Available in US Dollars, Canadian Dollars, Euro and British Pounds. Additional currencies may be requested with the agreement of the Lender.

 

All obligations issued in currencies other than the currency of collateral will be subject to appropriate margins in order to cover FX fluctuations, as follows: 10% USD vs GBP, Canadian Dollars, Australian Dollars and New Zealand Dollars; 15% USD vs Euro; and 25% vs HK Dollars.

Maturity Date of each Letter of Credit:   

The maximum tenor of each Letter of Credit will be up to 24 months and/or 60 months (as provided for above) inclusive of any notice period to the beneficiaries.

 

Each Letter of Credit if requested by the Account Party may include a clause to the effect that the Letter of Credit will be automatically extended for successive periods that may vary from time to time but are not greater than 1 year.

Availability:

   Subject to completion of Citibank standard documentation, formal credit approval and acceptance by the Account Party of the terms set out herein. Provision of sufficient collateral prior to the issuance of each letter of credit.


Lender

  

Citibank Europe plc

 

Citibank Europe plc will arrange for Letters of Credit to be issued by an acceptable issuing bank where required (e.g. Citibank N.A. New York Branch)

Collateral Custodian:

   The Bank of New York Mellon, Citibank N.A. or other custodian acceptable to Citibank.

Interest:

   LIBOR or other equivalent overnight borrowing rate plus 1% on the amount of the Letters of Credit drawn by beneficiaries until reimbursement by the Account Party, plus any reserve asset costs that may apply from time to time.

Collateral:

  

The Account Party will provide security over a portfolio of Eligible Securities in an amount equal to the Required Percentage of the obligations under the Facility.

 

The “Required Percentage” shall be 110% in respect of each of categories (A) and (B).

 

Eligible Securities shall comprise the following:-

 

a)      Securities issued by the US Government or its agencies (whose debt obligations are fully and explicitly guaranteed as to the timely payment of principal and interest by the full faith and credit of the US Government, e.g.
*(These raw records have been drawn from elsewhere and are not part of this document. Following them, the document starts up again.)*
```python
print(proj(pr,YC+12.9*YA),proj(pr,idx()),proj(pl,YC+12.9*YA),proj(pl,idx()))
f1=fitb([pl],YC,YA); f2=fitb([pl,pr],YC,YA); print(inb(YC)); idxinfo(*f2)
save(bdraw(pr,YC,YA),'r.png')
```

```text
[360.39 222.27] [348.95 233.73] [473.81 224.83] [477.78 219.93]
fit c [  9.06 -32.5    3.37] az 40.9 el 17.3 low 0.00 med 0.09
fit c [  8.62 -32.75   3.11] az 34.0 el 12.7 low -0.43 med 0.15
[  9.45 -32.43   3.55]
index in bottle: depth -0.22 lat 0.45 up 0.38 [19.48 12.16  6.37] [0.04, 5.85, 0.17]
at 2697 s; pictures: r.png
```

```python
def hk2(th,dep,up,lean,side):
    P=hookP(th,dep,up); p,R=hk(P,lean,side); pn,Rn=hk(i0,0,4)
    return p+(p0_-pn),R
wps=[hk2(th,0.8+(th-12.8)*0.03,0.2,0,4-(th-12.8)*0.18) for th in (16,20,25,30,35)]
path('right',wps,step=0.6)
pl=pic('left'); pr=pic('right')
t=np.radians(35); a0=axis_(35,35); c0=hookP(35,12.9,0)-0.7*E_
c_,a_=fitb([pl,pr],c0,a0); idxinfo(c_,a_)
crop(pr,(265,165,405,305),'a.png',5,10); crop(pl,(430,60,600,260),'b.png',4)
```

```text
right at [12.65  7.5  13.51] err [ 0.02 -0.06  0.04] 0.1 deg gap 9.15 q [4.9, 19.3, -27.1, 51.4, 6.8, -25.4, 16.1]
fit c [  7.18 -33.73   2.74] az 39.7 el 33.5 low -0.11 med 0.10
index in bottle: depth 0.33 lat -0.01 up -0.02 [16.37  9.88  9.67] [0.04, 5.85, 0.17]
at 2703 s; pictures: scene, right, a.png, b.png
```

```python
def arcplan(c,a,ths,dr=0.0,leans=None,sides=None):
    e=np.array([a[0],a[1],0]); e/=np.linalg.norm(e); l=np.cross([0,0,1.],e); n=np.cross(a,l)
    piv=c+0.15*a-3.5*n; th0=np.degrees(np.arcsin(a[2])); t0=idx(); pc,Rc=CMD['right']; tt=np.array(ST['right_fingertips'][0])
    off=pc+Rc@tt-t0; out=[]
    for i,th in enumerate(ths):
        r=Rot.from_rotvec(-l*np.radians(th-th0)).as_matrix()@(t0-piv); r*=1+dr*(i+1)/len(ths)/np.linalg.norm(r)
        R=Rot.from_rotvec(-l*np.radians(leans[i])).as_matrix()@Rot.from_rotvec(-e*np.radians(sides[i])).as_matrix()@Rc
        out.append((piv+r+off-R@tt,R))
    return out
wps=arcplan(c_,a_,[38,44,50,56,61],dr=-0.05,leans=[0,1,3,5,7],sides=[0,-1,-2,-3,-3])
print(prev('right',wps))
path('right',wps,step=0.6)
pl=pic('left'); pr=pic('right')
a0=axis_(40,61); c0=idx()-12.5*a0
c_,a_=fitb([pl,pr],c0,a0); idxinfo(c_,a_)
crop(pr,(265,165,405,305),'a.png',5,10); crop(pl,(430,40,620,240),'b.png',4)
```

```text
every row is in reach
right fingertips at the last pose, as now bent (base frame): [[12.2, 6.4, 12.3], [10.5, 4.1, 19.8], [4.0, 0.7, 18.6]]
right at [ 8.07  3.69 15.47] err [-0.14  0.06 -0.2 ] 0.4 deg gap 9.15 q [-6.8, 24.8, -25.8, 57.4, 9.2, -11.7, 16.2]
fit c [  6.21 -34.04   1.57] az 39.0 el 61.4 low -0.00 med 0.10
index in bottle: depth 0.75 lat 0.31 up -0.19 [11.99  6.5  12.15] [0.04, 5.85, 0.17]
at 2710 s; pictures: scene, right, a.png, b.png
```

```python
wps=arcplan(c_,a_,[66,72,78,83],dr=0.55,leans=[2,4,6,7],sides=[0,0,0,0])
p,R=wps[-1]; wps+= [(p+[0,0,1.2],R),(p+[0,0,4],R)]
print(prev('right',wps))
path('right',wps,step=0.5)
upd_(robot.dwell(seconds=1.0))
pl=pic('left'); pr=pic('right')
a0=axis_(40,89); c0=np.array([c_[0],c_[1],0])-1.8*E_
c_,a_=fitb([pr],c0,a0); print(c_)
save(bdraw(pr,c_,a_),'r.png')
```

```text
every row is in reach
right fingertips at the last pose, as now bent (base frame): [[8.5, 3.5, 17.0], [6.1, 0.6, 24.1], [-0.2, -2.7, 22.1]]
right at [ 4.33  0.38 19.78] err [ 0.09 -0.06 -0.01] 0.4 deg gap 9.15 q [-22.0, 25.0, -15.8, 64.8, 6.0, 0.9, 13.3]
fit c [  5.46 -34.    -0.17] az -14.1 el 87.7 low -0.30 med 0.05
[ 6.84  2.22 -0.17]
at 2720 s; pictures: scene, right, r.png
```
GNMA) or the central government of an OECD (Organisation for Economic Co-operation and Development) country, in each case rated AA or AA equivalent or better.

 

b)      (i) US Government Agency Securities (e.g. FNMA, FHLMC) and/or (ii) Guaranteed Securities issued by Eligible Institutions whose debt obligations are fully and explicitly guaranteed as to the timely payment of principal and interest by the full faith and credit of the US or an OECD Government, in each case rated AA or AA equivalent or better (each such Security will only be treated as acceptable by the Bank for inclusion if it is considered eligible in the Bank’s sole judgment).

Documentation:

  

The Facility shall remain subject to the following documentation (each as amended, varied, supplemented, novated or assigned as the case may be):-

 

•Form 3 Master Reimbursement Agreement among Citibank Europe Plc, Citibank N.A. and Allied World Assurance Company, Ltd dated 28 February 2007;

•Pledge Agreement among Citibank Europe Plc and Allied World Assurance Company, Ltd dated 28 February 2007;

•Account Control Agreement among Citibank Europe Plc, Allied World Assurance Company, Ltd and Mellon Bank, N.A. dated 5 March 2007;

•Corporate Mandate dated 28 February 2007; and

•General Communications Indemnity dated 28 February 2007.

Legal Expenses:

   All legal costs associated with this facility are for the Account Party.

Confidentiality Statement

The information contained in this proposal is confidential and is intended solely for the use of Allied World Assurance Company, Ltd and its employees. This information may not be disclosed outside of Allied World Assurance Company, Ltd and shall not be duplicated, used or disclosed in whole or in part for any purpose other than to evaluate this proposal.